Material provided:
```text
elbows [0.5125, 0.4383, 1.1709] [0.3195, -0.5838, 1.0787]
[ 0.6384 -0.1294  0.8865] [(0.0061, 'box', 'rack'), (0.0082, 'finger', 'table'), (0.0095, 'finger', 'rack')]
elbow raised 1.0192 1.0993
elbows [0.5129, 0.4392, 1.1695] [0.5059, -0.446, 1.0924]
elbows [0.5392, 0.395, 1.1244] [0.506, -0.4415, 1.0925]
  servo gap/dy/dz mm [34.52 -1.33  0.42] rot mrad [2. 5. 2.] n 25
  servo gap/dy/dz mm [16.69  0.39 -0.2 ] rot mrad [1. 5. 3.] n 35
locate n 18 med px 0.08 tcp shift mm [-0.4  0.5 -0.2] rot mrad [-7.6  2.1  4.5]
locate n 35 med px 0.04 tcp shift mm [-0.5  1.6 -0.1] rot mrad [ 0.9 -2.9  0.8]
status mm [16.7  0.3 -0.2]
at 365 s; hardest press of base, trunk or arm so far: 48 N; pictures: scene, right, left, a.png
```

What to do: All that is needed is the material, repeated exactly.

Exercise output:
```text
elbows [0.5125, 0.4383, 1.1709] [0.3195, -0.5838, 1.0787]
[ 0.6384 -0.1294  0.8865] [(0.0061, 'box', 'rack'), (0.0082, 'finger', 'table'), (0.0095, 'finger', 'rack')]
elbow raised 1.0192 1.0993
elbows [0.5129, 0.4392, 1.1695] [0.5059, -0.446, 1.0924]
elbows [0.5392, 0.395, 1.1244] [0.506, -0.4415, 1.0925]
  servo gap/dy/dz mm [34.52 -1.33  0.42] rot mrad [2. 5. 2.] n 25
  servo gap/dy/dz mm [16.69  0.39 -0.2 ] rot mrad [1. 5. 3.] n 35
locate n 18 med px 0.08 tcp shift mm [-0.4  0.5 -0.2] rot mrad [-7.6  2.1  4.5]
locate n 35 med px 0.04 tcp shift mm [-0.5  1.6 -0.1] rot mrad [ 0.9 -2.9  0.8]
status mm [16.7  0.3 -0.2]
at 365 s; hardest press of base, trunk or arm so far: 48 N; pictures: scene, right, left, a.png
```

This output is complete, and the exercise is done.